On June 7, 2012, the Department released a letter to health care providers with information about the CDC response and the Department’s position. Key points of the letter were:
There is no change in the recommendations for the age of testing for children in Maryland. The requirement remains that children living in zip codes identified as “at-risk”) in the Maryland State Targeting Plan and all children enrolled in Maryland Healthy Kids (EPSDT), should receive a lead test at ages 12 and 24 months.
MDH, consistent with the new CDC guidance, recommends that children with a lead level greater than the new reference level of 5 mg/dL should be retested within 3 months. In addition, families whose children have a confirmed level greater than 5 mg/dL should receive lead and nutritional education, and be assessed for possible sources of lead exposure.

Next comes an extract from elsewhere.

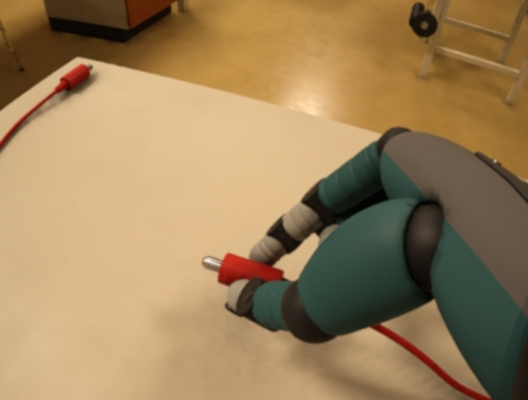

There has been no change in the Maryland law related to housing and lead levels. Maryland law still recognizes a level of 10 mg/dL as the level that triggers regulatory action related to rental housing.
As noted in the June 7, 2012 letter, children with a venous lead level greater than the new reference level of 5 mg/dL should be retested within 3 months. A child with a capillary test of 5 – 9 mg/dL should always have a confirmatory venous sample drawn as soon as possible. In addition, families whose children have a confirmed level greater than 5 mg/dL should receive lead and nutritional education, and be assessed for possible sources of lead exposure.
Referral and Case Management
Currently, when the Maryland Childhood Lead Registry (CLR) receives a test of 10 mg/dL or greater, that result is reported to the local health department (LHD) in the jurisdiction where the child resides.
At that point, there is typically telephone or in-person contact by a case manager at the LHD with the family, to evaluate possible sources of exposure, discuss clinical follow up if necessary, and otherwise manage the case. This takes place for approximately 500 new cases each year, under the former CDC guidelines.
An outstanding question is how the new CDC guidelines should influence current protocols for referral and case management.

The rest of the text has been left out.